Vu la procédure suivante :

Par une requête enregistrée le 14 août 2024, M. B..., né le 5 février 1989, conteste le refus de délivrance d'une carte de résident opposé par le préfet de Mayotte.

Il soutient résider et travailler, sans interruption, sur le territoire français depuis 2012 et contribuer pleinement à son devoir civique et à la vie citoyenne française à Mayotte, sans qu’aucune infraction ne puisse lui être reprochée, de sorte qu’il bénéfice du droit à la délivrance d’une carte de résident.

La requête a été communiquée au préfet de Mayotte le 16 août 2024, qui n’a pas produit dans la présente instance.

Vu les autres pièces du dossier.

Vu :
le code de l’entrée et du séjour des étrangers et du droit d’asile ;
le code de justice administrative.

Le président du tribunal a désigné M. Monlaü, premier conseiller, en application de l’article R. 222-1 du code de justice administrative, pour statuer par ordonnance dans les cas prévus aux 1° à 7° de cet article.

Considérant ce qui suit :

Aux termes de l'article R. 222-1 du code de justice administrative : « (…) les magistrats ayant une ancienneté minimale de deux ans ou ayant atteint au moins le grade de premier conseiller désignés à cet effet par le président de leur juridiction peuvent, par ordonnance : / (…) / 7° Rejeter, après l'expiration du délai de recours ou, lorsqu'un mémoire complémentaire a été annoncé, après la production de ce mémoire, les requêtes ne comportant que des moyens de légalité externe manifestement infondés, des moyens irrecevables, des moyens inopérants ou des moyens qui ne sont assortis que de faits manifestement insusceptibles de venir à leur soutien ou ne sont manifestement pas assortis des précisions permettant d'en apprécier le bien-fondé. / (…) ».

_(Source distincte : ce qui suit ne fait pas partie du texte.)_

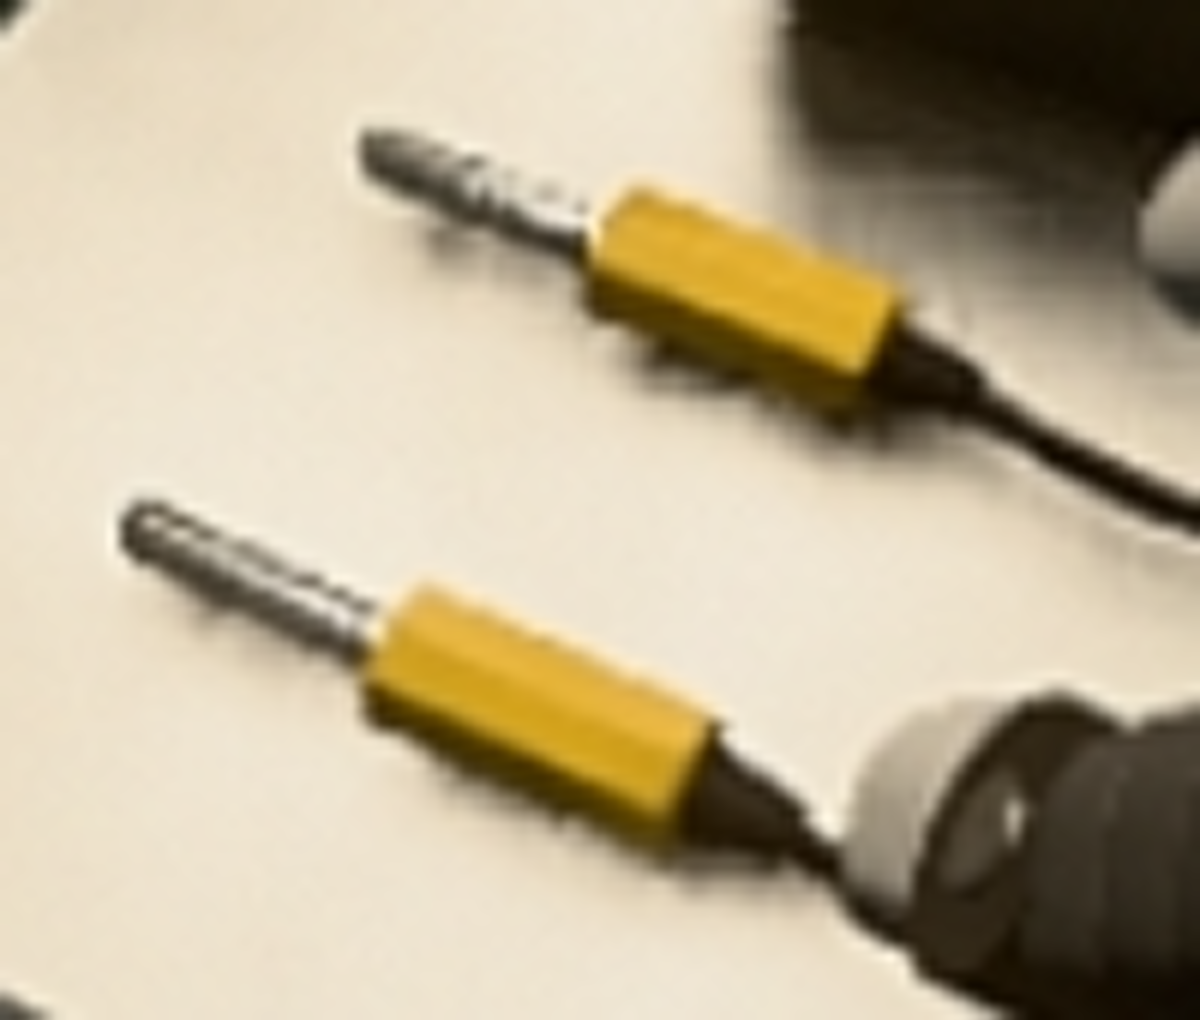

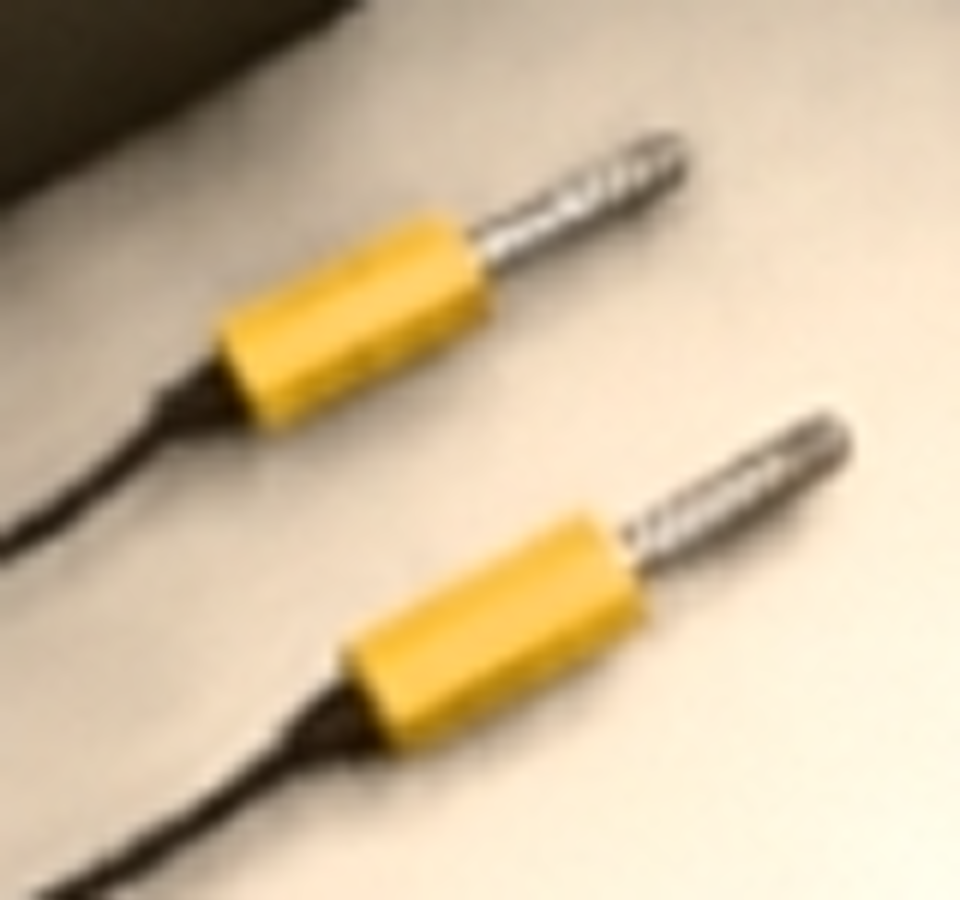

Aux termes de l’article L. 426-13 du code de l’entrée et du séjour des étrangers et du droit d’asile : « Le conjoint d'un étranger titulaire de la carte de résident, qui a été autorisé à séjourner en France au titre du regroupement familial dans les conditions prévues au chapitre IV du titre III et qui justifie d'une résidence régulière non interrompue d'au moins trois années en France, se voit délivrer une carte de résident d'une durée de dix ans. / La délivrance de cette carte de résident est subordonnée au respect des conditions d'intégration républicaine prévues à l'article L. 413-7. / Cette carte est délivrée, dans les mêmes conditions, aux enfants de l'étranger mentionné au premier alinéa, dans l'année qui suit leur dix-huitième anniversaire ou lorsqu'ils entrent dans les prévisions de l'article L. 421-35. »


3. M. A... se borne à alléguer qu’il remplit les conditions de délivrance d’une carte de résident, sans apporter d’élément ni développer d’argumentation relative à sa présence sur le territoire français depuis 2012, ou sur l’exercice d’une activité professionnelle depuis décembre 2020 à Mayotte et de ses liens avec son père, titulaire d'une carte de résident depuis 2017. Ainsi, la requête de M. A... qui ne comporte qu’un moyen manifestement non assorti des précisions suffisantes permettant d’en apprécier le bien-fondé, relative à la méconnaissance de l’article L. 426-13 du code de l’entrée et du séjour des étrangers et du droit d’asile doit être rejetée par application des dispositions précitées du 7° de l’article R. 222-1 du code de justice administrative.



ORDONNE :

Article 1er : La requête présentée par M. A... est rejetée.

Article 2 : La présente ordonnance sera notifiée à M. B....

Copie en sera adressée, pour information, au préfet de Mayotte.


Fait à Mamoudzou, le 16 janvier 2025.


Le magistrat désigné,



X. MONLAÜ


La République mande et ordonne au préfet de Mayotte, en ce qui le concerne, ou à tous commissaires de justice à ce requis, en ce qui concerne les voies de droit commun contre les parties privées, de pourvoir à l'exécution de la présente décision.